The tear jerker: Elizabeth Noble’s THE WAY WE WERE (Penguin, £7.99) is the story of childhood sweethearts Susannah and Rob, who break up when Susannah goes to university and Rob joins the RAF. The pair, caught up in different lives, completely lose touch. But there’s a sense of unfinished business and when they meet by chance at a wedding 20 years later, lawyer Susannah is stunned by the intensity of her feelings for Rob. What makes Noble stand out from the crowd is the quality of her writing, the deftness of her plotting and her recognition that life rarely goes according to plan.

The crime novel: Husband and wife writing team Nicci Gerrard and Sean French have turned out a cracking run of stand-alone thrillers under the name of Nicci French. But their new book, BLUE MONDAY (Michael Joseph, £12.99), is the first in a series of eight crime novels starring psychotherapist Frieda Klein. In her late 30s, Frieda’s an insomniac who walks the streets of London in the dead of night, drinks whisky and much to the irritation of her office, doesn’t own a mobile phone.

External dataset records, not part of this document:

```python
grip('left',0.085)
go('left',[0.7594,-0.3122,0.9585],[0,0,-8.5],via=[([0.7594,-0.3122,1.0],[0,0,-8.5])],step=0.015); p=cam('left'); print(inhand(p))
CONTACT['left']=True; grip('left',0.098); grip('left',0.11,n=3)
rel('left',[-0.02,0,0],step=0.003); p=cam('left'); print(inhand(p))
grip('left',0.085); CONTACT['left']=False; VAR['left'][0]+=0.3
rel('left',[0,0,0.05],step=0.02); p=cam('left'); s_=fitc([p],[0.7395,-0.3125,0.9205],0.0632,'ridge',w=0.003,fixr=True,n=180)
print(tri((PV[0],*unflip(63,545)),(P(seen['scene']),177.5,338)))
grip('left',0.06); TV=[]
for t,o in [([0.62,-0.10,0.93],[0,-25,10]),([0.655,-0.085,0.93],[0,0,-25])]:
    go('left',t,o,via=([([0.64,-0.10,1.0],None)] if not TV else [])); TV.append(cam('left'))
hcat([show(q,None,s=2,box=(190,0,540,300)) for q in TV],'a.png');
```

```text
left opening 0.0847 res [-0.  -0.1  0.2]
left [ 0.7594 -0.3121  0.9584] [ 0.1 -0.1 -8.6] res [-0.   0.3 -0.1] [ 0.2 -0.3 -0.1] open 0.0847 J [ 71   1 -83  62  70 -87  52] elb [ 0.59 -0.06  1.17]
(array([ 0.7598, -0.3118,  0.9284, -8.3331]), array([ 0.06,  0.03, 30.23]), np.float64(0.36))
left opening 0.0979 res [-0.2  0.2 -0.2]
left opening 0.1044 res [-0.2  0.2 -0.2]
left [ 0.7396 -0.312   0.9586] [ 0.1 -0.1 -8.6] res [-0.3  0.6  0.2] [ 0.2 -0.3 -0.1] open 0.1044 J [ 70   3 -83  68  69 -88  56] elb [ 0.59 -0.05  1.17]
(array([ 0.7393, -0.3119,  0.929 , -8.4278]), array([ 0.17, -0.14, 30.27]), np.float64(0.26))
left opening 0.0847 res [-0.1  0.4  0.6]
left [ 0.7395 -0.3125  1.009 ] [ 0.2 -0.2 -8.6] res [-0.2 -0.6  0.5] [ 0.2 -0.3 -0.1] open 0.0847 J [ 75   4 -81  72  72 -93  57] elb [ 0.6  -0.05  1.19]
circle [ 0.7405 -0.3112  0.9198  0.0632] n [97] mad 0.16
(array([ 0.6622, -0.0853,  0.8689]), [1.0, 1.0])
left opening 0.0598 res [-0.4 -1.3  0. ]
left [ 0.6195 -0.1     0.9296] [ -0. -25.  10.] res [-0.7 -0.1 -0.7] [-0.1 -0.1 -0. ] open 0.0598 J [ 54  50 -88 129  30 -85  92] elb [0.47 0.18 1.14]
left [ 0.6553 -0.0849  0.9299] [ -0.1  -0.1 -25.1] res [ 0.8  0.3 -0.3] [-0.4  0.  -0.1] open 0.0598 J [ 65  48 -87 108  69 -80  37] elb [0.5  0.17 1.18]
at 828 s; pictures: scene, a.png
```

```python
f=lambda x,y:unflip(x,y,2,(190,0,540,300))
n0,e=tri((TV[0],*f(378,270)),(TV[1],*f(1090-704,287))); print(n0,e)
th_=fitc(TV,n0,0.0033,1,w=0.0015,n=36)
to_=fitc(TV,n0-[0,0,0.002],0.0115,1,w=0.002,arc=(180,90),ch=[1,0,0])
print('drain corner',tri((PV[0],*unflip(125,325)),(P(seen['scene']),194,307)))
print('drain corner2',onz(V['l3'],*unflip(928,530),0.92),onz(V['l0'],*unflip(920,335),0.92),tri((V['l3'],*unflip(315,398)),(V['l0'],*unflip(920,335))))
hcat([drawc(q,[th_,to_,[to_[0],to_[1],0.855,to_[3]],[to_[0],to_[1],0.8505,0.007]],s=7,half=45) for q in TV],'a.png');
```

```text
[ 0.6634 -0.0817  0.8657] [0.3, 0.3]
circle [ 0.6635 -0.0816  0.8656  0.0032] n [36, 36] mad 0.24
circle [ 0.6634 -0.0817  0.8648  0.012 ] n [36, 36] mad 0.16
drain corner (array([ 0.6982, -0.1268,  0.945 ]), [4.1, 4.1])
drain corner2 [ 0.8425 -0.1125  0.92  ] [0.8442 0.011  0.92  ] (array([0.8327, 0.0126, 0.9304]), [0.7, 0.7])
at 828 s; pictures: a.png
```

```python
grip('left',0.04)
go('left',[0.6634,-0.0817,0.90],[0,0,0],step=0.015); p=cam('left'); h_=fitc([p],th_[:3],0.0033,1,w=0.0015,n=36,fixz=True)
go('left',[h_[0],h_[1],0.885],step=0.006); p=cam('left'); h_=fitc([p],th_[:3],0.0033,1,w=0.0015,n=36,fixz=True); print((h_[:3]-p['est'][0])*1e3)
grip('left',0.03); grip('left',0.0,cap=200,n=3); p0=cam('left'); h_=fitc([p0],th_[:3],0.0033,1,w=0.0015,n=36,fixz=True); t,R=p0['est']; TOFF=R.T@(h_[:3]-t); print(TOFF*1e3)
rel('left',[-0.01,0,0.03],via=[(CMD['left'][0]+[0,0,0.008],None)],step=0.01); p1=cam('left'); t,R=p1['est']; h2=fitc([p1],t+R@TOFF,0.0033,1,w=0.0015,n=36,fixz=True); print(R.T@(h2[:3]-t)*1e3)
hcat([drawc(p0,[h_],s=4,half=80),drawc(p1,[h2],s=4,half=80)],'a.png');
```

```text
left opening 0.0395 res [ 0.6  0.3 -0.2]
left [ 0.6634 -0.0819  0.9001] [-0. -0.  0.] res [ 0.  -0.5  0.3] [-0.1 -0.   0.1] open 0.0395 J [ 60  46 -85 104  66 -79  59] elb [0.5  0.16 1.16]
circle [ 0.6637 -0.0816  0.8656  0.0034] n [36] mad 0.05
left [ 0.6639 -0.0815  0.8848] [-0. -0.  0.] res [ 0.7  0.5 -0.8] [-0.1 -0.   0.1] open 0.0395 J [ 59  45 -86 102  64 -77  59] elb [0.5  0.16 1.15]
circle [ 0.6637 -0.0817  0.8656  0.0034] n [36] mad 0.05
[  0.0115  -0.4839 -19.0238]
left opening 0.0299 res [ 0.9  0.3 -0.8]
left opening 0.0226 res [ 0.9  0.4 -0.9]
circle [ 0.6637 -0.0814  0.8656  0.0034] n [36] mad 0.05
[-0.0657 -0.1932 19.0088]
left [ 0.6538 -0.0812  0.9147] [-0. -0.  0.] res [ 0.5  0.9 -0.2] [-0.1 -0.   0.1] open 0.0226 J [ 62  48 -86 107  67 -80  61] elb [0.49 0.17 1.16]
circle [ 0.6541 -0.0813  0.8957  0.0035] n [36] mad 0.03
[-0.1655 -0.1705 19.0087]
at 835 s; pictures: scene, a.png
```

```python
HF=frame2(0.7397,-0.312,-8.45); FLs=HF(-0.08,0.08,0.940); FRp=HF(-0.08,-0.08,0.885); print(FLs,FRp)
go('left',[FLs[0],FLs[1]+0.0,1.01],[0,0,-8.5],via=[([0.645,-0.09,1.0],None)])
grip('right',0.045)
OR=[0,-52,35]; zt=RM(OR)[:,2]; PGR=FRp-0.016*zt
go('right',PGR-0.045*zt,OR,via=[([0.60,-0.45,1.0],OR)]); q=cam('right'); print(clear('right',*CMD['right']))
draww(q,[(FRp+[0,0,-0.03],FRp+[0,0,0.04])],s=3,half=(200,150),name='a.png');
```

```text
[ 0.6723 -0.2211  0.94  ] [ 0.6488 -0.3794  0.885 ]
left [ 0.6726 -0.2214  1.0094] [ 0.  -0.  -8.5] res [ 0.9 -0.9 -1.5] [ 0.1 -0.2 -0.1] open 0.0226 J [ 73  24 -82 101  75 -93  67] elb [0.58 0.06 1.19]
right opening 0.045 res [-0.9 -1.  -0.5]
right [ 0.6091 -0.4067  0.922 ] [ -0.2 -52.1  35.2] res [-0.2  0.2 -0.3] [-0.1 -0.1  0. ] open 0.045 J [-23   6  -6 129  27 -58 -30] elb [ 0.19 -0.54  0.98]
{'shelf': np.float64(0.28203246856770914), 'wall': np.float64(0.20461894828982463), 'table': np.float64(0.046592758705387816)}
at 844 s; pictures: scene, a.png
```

The haunting thriller: Rosamund Lupton’s first book, Sister, was snapped up by thousands of readers in 2010. She’s now followed it with AFTERWARDS (Piatkus, £7.99), the story of Grace Covey and her teenage daughter Jenny, who are both catastrophically injured in a school fire. Original and heartrending, Lupton’s second book definitely lives up to her first.

The classy read: Anne Enright’s prose flows so smoothly and eloquently that she makes writing look effortless. In THE FORGOTTEN WALTZ (Jonathan Cape, £16.99), the 2007 Man Booker winner chronicles a love affair that wrecks two marriages in modern-day Dublin. Narrated by Gina, who’s married to steady Conor but in love with the more complicated Seán, it’s a pleasure from start to finish.

PS: With its beach huts, seagulls and zingy sun umbrellas my new Emma Bridgewater mug (above) reminds me of summer. But more importantly, the story behind it is an intensely moving one. Alice Pyne, a 15 year old girl who is terminally ill, put together a “bucket list” of things she wanted to do with her life – a list read by millions around the world when it was posted on Facebook earlier this year. One of Alice’s wishes was to design an Emma Bridgewater mug – and this is the stunning result. It’s inspired by Alice’s summer holiday last year in Torquay, organised by Torbay Holiday Helpers Network (an organisation committed to running free, action-packed holidays for seriously ill children). Emma Bridgewater is donating the £10 profit from each £19.95 mug to THHN.